The folding silk fan with mostly whale bone components in the Whangarei Museum storeroom. Photo / Supplied
The recent renewal of a display on whales in Whangarei Harbour required a sojourn into Whangarei Museum's textiles storeroom.
What do textiles have to do with whales you may think?
Well, among the life jackets, military uniforms, linen samplers, furs, and silks is a collection of dainty ladies' accessories. While many of the hardwearing parts of these accessories are made from wood, Bakelite, and other plastics, much like today, most of the earlier pieces are composed of whale bone.
Several silk fans stood out in their delicate splendour, featuring tiny sequins, gilt, fine netting, hand-painted scenes, and ornately carved whale bone handles.
One such selected for the whale display is from a collection of 15 oriental and European fans bought by Alison Moor on a trip to England in the 1930s. Mrs Moor's niece, Dr K Bowden, donated this collection to Whangarei Museum in 2004.
This particular folding fan (2004.53.5) is in the French style, with lush hand-painted garlands of flowers and leaves, gold borders, and a central 18th century style painting, marked by "R. Serond".
The painted scene is a classic idyllic and romantic scene often seen on this period of French fans. It depicts a couple, likely in love, sitting in a garden and accented by doves recently released from their cage.
The materials and decoration of this fan suggest it was crafted within the 19th to late 20th centuries, although its date is unknown.
Fans have been around for thousands of years and quickly developed into an intricate art form, from a functional item to a fashion accessory indicative of wealth and social class.
Early Egyptian, Asian, and European fans were leather or cloth hand screens with wooden sticks, trimmed with feathers.

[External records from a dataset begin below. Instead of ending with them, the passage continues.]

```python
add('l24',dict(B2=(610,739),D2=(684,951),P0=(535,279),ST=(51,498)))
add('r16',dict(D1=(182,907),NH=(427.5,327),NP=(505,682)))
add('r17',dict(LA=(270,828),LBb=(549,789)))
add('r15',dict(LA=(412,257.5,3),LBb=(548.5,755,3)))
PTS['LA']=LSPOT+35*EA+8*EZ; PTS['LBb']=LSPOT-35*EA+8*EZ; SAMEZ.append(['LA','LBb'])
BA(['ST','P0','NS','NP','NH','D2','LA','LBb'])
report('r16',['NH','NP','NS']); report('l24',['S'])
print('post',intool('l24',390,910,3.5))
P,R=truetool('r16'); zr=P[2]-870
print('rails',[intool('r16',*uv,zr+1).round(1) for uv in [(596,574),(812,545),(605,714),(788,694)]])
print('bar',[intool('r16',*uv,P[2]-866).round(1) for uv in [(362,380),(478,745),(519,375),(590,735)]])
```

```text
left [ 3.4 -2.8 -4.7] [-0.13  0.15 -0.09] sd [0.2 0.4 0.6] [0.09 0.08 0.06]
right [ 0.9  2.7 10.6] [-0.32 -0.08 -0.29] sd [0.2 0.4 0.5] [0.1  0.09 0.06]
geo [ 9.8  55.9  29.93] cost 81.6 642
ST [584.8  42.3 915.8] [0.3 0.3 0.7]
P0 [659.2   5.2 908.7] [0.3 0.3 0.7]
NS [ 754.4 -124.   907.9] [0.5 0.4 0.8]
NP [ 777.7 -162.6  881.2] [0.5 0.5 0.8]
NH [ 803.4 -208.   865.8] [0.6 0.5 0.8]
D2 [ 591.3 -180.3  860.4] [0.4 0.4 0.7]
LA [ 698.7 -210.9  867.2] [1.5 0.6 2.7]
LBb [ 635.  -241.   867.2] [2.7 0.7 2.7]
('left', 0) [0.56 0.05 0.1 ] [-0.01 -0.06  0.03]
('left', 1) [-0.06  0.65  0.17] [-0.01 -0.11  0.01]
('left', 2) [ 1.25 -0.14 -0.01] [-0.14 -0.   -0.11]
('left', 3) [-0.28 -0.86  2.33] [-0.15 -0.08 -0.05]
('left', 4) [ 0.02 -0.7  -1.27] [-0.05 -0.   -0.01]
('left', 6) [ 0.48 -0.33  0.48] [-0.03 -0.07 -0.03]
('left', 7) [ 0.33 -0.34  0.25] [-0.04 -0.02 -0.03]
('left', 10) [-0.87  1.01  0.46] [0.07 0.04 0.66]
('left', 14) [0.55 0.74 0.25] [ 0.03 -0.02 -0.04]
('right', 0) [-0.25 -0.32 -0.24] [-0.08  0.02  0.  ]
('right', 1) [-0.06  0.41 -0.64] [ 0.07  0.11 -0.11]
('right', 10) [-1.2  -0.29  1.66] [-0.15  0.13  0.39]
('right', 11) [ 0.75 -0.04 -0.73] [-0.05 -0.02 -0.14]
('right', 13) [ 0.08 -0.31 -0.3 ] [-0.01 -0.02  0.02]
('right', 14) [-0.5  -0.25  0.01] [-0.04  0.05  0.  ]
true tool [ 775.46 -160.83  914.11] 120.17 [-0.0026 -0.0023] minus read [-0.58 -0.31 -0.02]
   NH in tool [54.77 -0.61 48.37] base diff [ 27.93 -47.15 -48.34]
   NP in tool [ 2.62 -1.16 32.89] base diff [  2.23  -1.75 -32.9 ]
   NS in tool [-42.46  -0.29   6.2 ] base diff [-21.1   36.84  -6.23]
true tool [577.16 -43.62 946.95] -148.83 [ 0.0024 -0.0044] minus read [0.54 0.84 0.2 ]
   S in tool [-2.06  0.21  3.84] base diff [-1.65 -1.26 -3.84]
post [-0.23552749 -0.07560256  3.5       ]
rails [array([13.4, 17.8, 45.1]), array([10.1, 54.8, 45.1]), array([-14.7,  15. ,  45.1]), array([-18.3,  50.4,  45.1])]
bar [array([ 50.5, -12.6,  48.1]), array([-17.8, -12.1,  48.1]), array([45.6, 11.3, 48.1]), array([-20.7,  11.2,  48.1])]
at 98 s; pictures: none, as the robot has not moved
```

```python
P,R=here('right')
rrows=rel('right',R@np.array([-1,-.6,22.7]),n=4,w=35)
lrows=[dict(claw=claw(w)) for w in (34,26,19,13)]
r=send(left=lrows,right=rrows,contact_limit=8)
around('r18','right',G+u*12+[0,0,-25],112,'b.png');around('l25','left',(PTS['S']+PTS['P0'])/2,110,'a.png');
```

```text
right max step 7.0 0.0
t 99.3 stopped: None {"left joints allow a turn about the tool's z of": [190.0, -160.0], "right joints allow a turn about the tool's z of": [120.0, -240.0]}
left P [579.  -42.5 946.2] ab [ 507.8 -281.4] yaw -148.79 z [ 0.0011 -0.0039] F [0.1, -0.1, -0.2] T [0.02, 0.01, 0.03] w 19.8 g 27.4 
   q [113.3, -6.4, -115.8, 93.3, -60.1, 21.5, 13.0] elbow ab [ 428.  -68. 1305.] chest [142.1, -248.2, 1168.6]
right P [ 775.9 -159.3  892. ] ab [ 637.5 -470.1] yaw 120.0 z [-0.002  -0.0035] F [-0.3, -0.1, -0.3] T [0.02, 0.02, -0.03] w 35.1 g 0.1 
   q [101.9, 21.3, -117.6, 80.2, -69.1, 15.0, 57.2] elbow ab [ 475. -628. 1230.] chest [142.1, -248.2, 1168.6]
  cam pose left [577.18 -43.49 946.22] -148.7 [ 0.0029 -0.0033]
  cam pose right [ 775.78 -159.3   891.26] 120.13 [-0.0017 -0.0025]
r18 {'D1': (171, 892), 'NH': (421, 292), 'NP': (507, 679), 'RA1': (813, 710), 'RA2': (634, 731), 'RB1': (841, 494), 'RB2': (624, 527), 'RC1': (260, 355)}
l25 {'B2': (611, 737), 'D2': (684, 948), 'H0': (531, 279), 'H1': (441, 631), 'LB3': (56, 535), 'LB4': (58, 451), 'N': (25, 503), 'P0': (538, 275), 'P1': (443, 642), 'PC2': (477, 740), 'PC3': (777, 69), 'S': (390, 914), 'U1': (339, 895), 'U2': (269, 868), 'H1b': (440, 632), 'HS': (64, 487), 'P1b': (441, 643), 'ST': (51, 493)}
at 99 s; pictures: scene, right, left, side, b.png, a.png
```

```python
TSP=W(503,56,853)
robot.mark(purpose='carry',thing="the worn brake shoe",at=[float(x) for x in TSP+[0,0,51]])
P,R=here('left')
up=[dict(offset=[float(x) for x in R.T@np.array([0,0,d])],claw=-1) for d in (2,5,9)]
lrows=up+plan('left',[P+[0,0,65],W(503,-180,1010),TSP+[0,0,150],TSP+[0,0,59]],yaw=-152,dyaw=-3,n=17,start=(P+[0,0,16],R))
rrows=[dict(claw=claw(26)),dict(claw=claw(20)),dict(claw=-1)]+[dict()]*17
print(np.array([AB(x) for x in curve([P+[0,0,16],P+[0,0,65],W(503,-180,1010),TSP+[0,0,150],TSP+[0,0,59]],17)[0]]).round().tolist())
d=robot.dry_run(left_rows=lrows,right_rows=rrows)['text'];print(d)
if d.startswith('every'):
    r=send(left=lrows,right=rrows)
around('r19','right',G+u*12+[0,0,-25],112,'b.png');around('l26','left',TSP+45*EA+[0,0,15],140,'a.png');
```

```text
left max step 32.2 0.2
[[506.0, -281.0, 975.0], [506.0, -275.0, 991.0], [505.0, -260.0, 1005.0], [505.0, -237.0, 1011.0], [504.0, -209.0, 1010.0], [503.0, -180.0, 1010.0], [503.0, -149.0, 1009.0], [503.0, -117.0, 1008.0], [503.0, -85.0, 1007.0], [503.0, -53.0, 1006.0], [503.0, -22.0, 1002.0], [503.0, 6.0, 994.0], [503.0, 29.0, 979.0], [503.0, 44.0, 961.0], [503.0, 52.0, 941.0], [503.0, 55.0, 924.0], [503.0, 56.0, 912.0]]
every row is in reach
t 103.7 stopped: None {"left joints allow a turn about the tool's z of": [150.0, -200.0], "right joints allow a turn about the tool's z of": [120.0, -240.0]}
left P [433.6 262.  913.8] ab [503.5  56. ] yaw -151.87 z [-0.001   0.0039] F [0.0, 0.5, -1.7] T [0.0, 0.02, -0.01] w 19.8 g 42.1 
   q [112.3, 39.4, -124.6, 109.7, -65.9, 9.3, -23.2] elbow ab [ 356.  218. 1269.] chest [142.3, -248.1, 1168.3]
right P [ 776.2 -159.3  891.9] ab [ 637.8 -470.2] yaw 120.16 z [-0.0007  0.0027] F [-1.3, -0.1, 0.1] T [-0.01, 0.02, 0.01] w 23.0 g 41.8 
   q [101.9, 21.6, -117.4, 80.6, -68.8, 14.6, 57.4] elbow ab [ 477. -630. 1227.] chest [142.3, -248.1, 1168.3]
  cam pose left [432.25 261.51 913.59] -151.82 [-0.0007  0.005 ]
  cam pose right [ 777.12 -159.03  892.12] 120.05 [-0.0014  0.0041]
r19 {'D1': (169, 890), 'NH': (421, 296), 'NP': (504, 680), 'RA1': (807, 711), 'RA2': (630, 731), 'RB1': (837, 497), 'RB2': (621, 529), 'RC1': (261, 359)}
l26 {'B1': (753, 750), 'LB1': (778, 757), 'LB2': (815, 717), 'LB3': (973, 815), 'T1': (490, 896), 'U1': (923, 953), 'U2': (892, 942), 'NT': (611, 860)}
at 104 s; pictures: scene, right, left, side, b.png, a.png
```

More varied materials were explored in the 1500s-1700s, and some of the most ornate were represented in Queen Elizabeth I's wardrobe.
At her death, Elizabeth I left 27 fans, some of which are described as having gold montures (sticks and side guards) set with rubies, emeralds, and diamonds and dyed feathers. Others of this period were made with ivory or tortoiseshell montures and silk, paper, or leather cut to imitate lace, and were sewn with inserts of mica to make them shimmer when fanned.
In the mid-1700s, printed fans were mass produced to reach the lower end of the market. The ivory, tortoiseshell, or mother of pearl montures of the 18th century are more ornamental, decorated with carved relief or piqué with silver or gold, or alternated with wood to striking effect.
Folding hand fans continued to be made and used in much the same way throughout the 19th century varying with fashion trends. At the turn of the 20th century, fans were smaller but still popular fashionable accessories until the practicalities brought by WWI.
A small revival in the 1920s was the last serious period where folding fans were used, but their impracticality and frippery finally weighed out in the face of electric fans and a modern lifestyle.
All of this decoration required much planning and care in the workshop, which interestingly often employed female staff to glue, mount, fold, and paint various styled and sized fans.
Ivory for montures was often imported from as far as China. By 1800 the whaling industry was well set up in New Zealand waters and provided a steady import of whale oil, meat, ivory, and bone into the European market.
The large quantity of bone and ivory produced from a single whale means that many ladies and gentlemen strolling around the streets of Europe were adorned with accessories (clips, buttons, stays, walking sticks, umbrellas) constructed from New Zealand whale bone.
Possibly even our silk folding fan, now on display, has a handle of New Zealand whale bone which was brought home with Mrs Moor in 1930.